Au tour de Papa de s’y mettre. Je n’ai certainement ni le goût ni le talent de Mamá pour l'(e-)écriture mais je vais essayer de raconter de temps en temps tes exploits les plus remarquables. J’ai trop peur qu’on en oublie une partie et ça serait tellement dommage de ne pas pouvoir te raconter tout ça par la suite. Même si en fait peut-être que tu n’en auras pas grand chose à faire. J’étais moi même il n’y a pas si longtemps encore de ceux-là qui, lorsque leur collègue, ami ou autre leur parle de la colique de leur enfant pendant 20 minutes, donne illusion de s’intéresser par un hochement de tête régulier (dont la fréquence doit être minutieusement ajustée) tout en pensant à tout autre chose. Maintenant, je suis le seul papa parmi mes collègues Berlinois et oui je suis devenu celui qui raconte une anecdote qui n’intéresse personne pendant le repas de midi. Au moins ça me permet d’améliorer mon anglais, y a personne pour m’interrompre !
Parmi les nombreux challenges que tu rencontres tous les jours, l’acquisition du langage prend une place particulière (comme pour tous les petits mais c’est encore un peu plus vrai pour toi sans doute). Tu parles “comme Papa” avec notamment ton oncle Dridri, Marie, Maud, Lucie, Papa bien sûr. Tu parles “comme Mamá” avec l’Abuelo, l’Abuela, Nini, Mamá et la plupart des amis/collègues de Mamá. Et tu parles “comme à la kita” à la kita (crèche en allemand) avec tes amis de la crèche, les éducatrices, quelques amis et à la plupart des inconnus tels les serveurs ou ton copain le vendeur de glaces.
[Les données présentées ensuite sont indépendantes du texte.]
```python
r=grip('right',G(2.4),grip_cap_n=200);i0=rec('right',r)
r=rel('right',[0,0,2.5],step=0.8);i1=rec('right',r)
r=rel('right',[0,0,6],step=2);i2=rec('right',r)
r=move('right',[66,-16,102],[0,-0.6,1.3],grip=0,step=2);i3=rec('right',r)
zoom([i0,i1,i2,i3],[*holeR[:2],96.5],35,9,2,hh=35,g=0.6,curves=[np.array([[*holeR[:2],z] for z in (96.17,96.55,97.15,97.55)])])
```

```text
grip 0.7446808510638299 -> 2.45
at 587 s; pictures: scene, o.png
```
On avait beau s’être pas mal documenté sur le multilinguisme et été plus que rassurés (si tant est qu’il eut été un jour besoin de s’inquiéter) on s’engageait quand même sur un terrain inconnu pour nous, surtout pour moi d’ailleurs. On se demandait bien comment tout cela aller s’organiser dans ta petite tête et si ça allait te poser des difficultés ou des frustrations. Cela doit te paraître tellement naturel maintenant que tu ne comprends peut-être pas mon émerveillement mais te voir passer si tôt et si aisément d’une langue à l’autre quand tu parles à Mamá ou à moi m’a stupéfait. Je te vois jouer avec les langues, essayer de deviner le mot français en appliquant des méthodes, souvent bien senties, de transformations espagnol -> français ou inversement. Ça ne fonctionne pas à tous les coups et ça donne parfois de bons fous rires. J’adore comme tu prononces mélocoton à la française pour essayer de deviner le mot en français (pêche), tu as inventé la transformation malette pour maleta en espagnol et bien d’autres qu’il faut que j’essaye de noter au fur et à mesure. C’est génial car ça te permet bien souvent d’utiliser ton apprentissage d’une langue pour avancer dans les autres parallèlement.
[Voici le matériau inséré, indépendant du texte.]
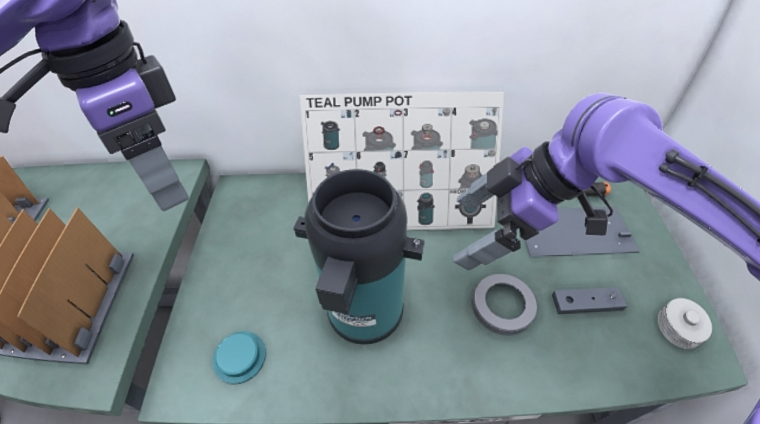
Hier on a pu constater un autre phénomène très intéressant. Tu n’as jamais eu trop de problèmes pour savoir dans quelle langue il fallait parler à telle personne. Tu ne te poses même pas la question. On pourrait penser que si tu entends l’autre personne te parler dans une langue tu réponds de la même manière mais en fait le lien entre une personne et une langue est encore beaucoup plus fort qu’on pourrait l’imaginer. On avait déjà pu le constater lorsque tu t’es énervée contre l’Abuela parce qu’elle s’était mise à parler en français, “Abuela, ¡hablas mal!”. Aussi, si Mamá te parlait en français tu ne l’écoutais pas ou alors au contraire la regardais d’un air extrêmement surpris. Mais hier donc cela a pris encore une autre forme. Le téléphone sonne à la maison et c’est toi qui réponds comme tu aimes le faire depuis peu. Tu te mets à parler en espagnol, raconte des choses qui nous font comprendre que c’est l’Abuelo. Au bout d’un long moment, tu donnes le téléphone à Mamá qui, à sa grande surprise, constate que c’est Dridri. On ne comprend pas trop, on demande à Dridri, il te parlait en français pourtant depuis le début mais tu lui répondais systématiquement en espagnol. Tu ne fais jamais ce genre de choses habituellement. On te demande donc avec qui tu as parlé et tu réponds “Abuelo”. En réalité tu avais confondu la voix de Dridri et celle de l’Abuelo et, persuadée de parler avec l’Abuelo, tu t’adressais à lui en espagnol naturellement sans même te rendre compte que la personne au téléphone te répondait en français. On t’explique donc que c’est Dridri et pas Abuelo, on te redonne le téléphone et tu te mets à lui parler en français bien sûr et à rigoler avec lui de la confusion.